ペトロパブロフスク・カムチャツキー包囲戦
一方、海軍少将デイヴィッド・プライス(David Price)指揮下のイギリス軍太平洋艦隊(Pacific Station)の艦船と、海軍少将オーギュスト・フェヴリエ=デポワント(Auguste Febvrier-Despointes)率いるフランス軍太平洋艦隊の艦船は、合計9隻(計200門)あった。
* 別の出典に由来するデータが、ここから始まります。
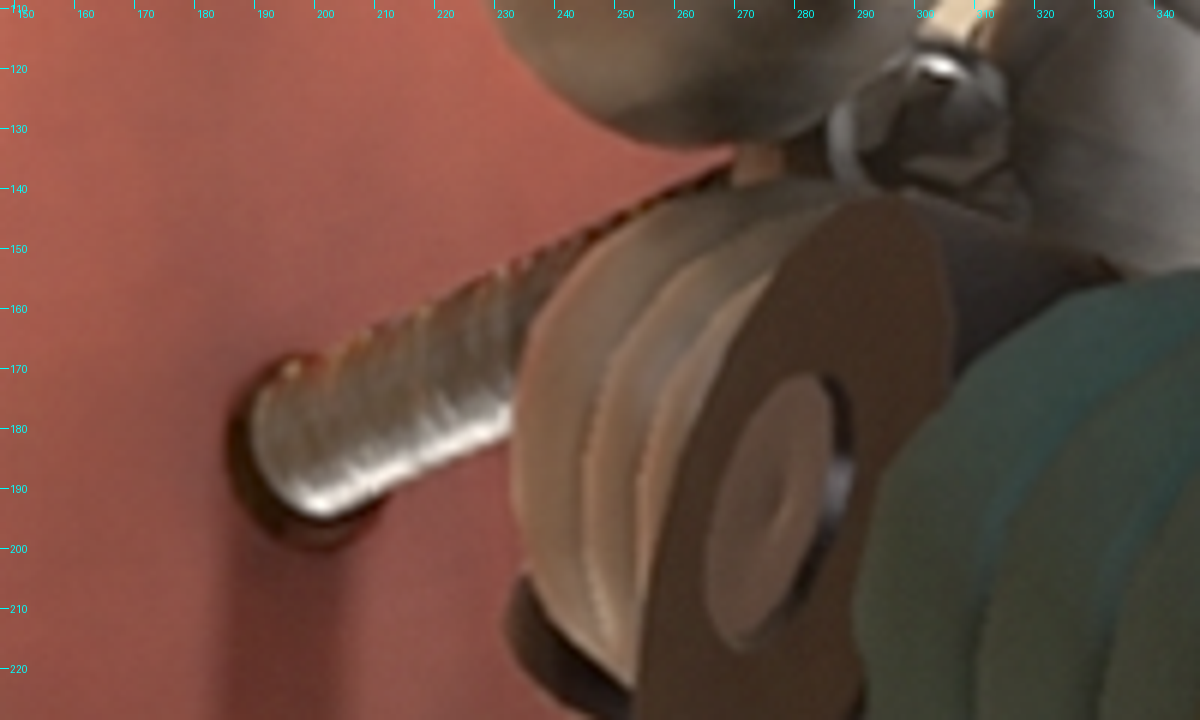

ロシア軍側では、1854年6月21日に沿海地方 のインペラートルスカヤ湾 でムラヴィヨフとプチャーチンの協議が行われ[ 6] [ 7] 、東シベリア沿岸の防備強化のためプチャーチンの艦隊を解散し、ヴォストークとオリーヴツァは東シベリア総督の、メンシコフ公は露米会社の指揮下にそれぞれ編入[ 8] 。老朽艦パルラーダは、捕獲を避けるため武装解除の上アムール川 河口へ送ることが決まった[ 6] [ 7] 。プチャーチンはパルラーダからディアナに乗り換え、1854年秋に日本へ開国交渉へ向かっている。
その後、パルラーダは喫水の関係でアムール川河口へは到達できず、インペラートルスカヤ湾内に係留(結氷した湾内で越冬の上、1855年夏に同地で自沈)[ 9] 。アヴローラとドヴィナはペトロパブロフスクの港内に避難させ、この二艦がペトロパブロフスクで予測される英仏連合軍の上陸作戦に備えることとなった。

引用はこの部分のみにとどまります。